Although both films were essentially works for hire, they share some key elements. Both films are about men who discover their strengths after being sent to remote parts of the world. Both Fonda and Gregory Peck are encouraged by mentors who die in the course of the film. One could also say that both films are about protagonists who seek balance between following orders and their own inner direction, and between personal beliefs and and a more expedient greater good. Also shared is a core belief of the two main characters in the inherent dignity of others, a respect given to all. Whether as soldier or priest, that respect is accorded everyone regardless of who they are, unless that person demonstrates that the respect is not mutual. Both Fonda and Peck are self-effacing, and view whatever they have accomplished as no more than the job that they were assigned.

The Immortal Sergeant is an unusual war film, especially for its time. Henry Fonda is motivated to enlist not because of patriotic ideals, but because he has seen newsreel footage of how the Nazis have imprisoned his favorite French waiter. Fonda also chooses to enter the war as a Private, playing on the notion that as a civilian his character is a very private person. Even though the Italian and German soldiers are virtually unseen, war is presented as a waste of human life. There are really no winners or losers, just the survivors and the dead. Fonda calls himself a tinpot hero. Military victory is less meaningful than developing a backbone, and considering oneself worthy to propose marriage to Maureen O'Hara.

The Keys of the Kingdom may strike some as being shockingly liberal when viewed at a time when concepts as Christianity and faith seem so narrowly defined. Gregory Peck's Father Francis chooses to have converts come to him rather than force conversion on the Chinese. Faith is something one come to out of personal conviction and sincerity.
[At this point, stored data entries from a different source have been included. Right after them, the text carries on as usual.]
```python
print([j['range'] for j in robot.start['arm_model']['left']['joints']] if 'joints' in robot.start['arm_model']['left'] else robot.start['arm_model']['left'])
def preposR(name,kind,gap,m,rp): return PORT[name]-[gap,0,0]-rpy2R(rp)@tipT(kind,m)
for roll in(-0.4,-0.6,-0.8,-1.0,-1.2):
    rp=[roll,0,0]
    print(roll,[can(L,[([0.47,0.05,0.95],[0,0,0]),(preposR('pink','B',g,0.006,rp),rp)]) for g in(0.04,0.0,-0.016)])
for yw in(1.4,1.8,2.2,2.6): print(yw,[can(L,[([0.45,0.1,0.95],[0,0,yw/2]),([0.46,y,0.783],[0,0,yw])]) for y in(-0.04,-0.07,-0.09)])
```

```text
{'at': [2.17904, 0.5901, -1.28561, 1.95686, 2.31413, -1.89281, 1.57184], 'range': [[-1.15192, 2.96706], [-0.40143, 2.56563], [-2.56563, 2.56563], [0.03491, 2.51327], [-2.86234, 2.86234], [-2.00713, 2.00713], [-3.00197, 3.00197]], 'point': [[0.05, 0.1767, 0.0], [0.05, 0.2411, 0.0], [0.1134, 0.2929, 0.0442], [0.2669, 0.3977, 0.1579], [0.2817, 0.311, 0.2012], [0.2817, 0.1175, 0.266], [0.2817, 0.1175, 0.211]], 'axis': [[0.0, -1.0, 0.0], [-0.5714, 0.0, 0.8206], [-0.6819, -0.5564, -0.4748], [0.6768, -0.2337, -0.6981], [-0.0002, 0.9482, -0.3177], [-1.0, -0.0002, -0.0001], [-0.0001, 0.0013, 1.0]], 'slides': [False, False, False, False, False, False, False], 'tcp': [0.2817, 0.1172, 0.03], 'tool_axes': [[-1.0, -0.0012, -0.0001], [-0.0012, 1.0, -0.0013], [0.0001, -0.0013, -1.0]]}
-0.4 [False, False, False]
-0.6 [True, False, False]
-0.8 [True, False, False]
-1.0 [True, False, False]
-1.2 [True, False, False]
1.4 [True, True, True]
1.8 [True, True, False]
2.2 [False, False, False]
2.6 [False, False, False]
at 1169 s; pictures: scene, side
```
Francis comes in conflict with the church because of his pluralistic viewpoint, that how people treat each other is more important than the particular faith that is embraced. In this way, Keys of the Kingdom is as unusual a film about faith as The Immortal Sergeant undermines itself as a war film. In The Keys of the Kingdom, it is less important to be Catholic or even Christian in one's identity than it is to do good in the world.

Both Fonda and Peck are encouraged by their mentors in the form of voices that they hear from Thomas Mitchell and Edmund Gwenn respectively. That these two idiosyncratic mentors are dead almost suggests that one could almost retitle either of Stahl's films about men with a mission, "Leave Him to Heaven".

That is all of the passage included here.